La nomination d’Antonio Guterres au poste de Secrétaire général de l’Organisation des nations unies (ONU) est une très bonne nouvelle pour l’organisation mondiale.
Antonio Guterres a fait preuve de ses capacités par le passé : comme Premier ministre du Portugal, dans un premier temps, puis en tant que Haut-commissaire aux réfugiés où, pendant dix ans, il a dû faire face, avec efficacité et courage, à de très graves crises. Il est donc aussi bien au fait des responsabilités nationales que des responsabilités internationales et multilatérales.
Mais, Antonio Guterres, homme charismatique et de caractère, se distingue surtout par son tempérament. Les Secrétaires généraux sont souvent confrontés au risque d’être étouffés par des membres permanents qui lui dictent la politique à suivre. Certes, Antonio Guterres n’est pas le président de l’ONU et n’aura pas la capacité d’ordonner aux cinq membres permanents leur mode de conduite. On peut néanmoins penser qu’il sera plus actif que son prédécesseur, Ban Ki Moon, parfois trop respectueux des convenances et surtout trop soumis aux volontés de Washington. En conséquence, bien que sa marge de manœuvre ne soit pas totale, on peut penser qu’il donnera plus d’impulsion à la fonction. D’ailleurs, les membres permanents ne pensaient pas d’emblée à lui pour exercer le poste de Secrétaire général, craignant précisément son indépendance. Son rôle est important ; il a la capacité d’initier. On a vu, par le passé, des personnalités comme Boutros Boutros-Ghali ou Kofi Annan œuvrer avec plus d’indépendance que Ban Ki-Moon vis-à-vis des autres membres permanents.
Certes, l’ONU n’empêche pas les guerres, et d’aucuns avancent qu’elle s’est davantage illustrée par ses échecs que ses succès,comme le prouve actuellement son inanité et impuissance face à la situation syrienne.
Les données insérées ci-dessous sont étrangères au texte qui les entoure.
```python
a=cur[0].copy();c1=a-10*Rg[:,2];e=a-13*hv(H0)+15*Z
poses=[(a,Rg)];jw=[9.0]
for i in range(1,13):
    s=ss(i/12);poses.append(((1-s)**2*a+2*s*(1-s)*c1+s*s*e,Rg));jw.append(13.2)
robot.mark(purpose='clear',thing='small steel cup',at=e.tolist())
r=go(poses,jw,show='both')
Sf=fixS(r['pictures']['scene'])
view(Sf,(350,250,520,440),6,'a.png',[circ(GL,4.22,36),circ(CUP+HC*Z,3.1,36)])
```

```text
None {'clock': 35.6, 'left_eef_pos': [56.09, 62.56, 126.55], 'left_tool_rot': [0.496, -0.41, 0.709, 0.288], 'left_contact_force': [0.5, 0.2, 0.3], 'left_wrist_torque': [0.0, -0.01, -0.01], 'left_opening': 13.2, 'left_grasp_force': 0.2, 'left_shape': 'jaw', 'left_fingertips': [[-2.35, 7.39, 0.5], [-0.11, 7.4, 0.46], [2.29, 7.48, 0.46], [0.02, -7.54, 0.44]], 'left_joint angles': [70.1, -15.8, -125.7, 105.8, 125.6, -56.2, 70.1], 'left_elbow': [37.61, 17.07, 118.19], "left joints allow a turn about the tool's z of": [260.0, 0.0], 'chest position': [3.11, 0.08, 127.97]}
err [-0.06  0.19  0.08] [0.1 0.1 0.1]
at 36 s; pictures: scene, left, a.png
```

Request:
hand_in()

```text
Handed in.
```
Ce genre d’allégation est fondée. Il existe, en effet, des divergences entre les membres permanents qui peuvent bloquer l’ONU et l’empêcher de jouer son rôle. Mais ce n’est pas le droit de veto qui est mis en cause car, sans ce droit, les Nations unies n’existeraient pas. Il constitue donc un mal nécessaire. Si l’ONU n’empêche évidemment pas la totalité des guerres, il convient également de prendre en compte l’ensemble de son œuvre : d’une part, par ses institutions spécialisées (de l’Organisation mondiale de la santé au Haut-commissariat des Nations unies pour les réfugiés) ; d’autre part, par son travail de prévention et de prise de contact. Car la diplomatie se veut aussi discrète dans le but d’aboutir à la conclusion d’une guerre ou empêcher son déclenchement. Les critiques à l’égard de l’ONU sont souvent excessives et son bilan doit-être considéré sous un angle plus global. L’ONU, en tant que telle, n’est pas responsable des profondes divisions de la communauté internationale. Elle n’en est pas la cause, mais le simple reflet.
L’épilogue de la guerre du Golfe, de 1990 à 1991, porta l’espoir que l’ONU retrouve son rôle initialement prévu par les rédacteurs de la charte. Mikhaïl Gorbatchev, à la tête de l’URSS à l’époque, avait accepté de lâcher son allié irakien, car ce dernier avait très lourdement violé le droit international, en envahissant le Koweït. Pour la première fois, un membre du Conseil de sécurité n’opposait pas un veto à une résolution demandant des sanctions à l’encontre de l’un de ses alliés. On avait célébré un nouvel ordre mondial. Pour la première fois, la charte de l’ONU avait été utilisée telle qu’elle avait été prévue, dans une action de sécurité collective. Les clivages et blocages avaient ensuite repris le dessus ; il n’existe plus de guerre idéologique entre les Etats-Unis et l’Union soviétique, mais des rivalités nationales. C’est sur ce point que la communauté internationale a loupé une étape, en laissant Gorbatchev quitter le pouvoir, faute d’avoir été soutenu, à la fin de la Perestroïka.
António Guterres ne fera donc pas de miracle, mais il pourra redynamiser la maison et offrir un nouveau souffle à l’ONU, qui en a bien besoin.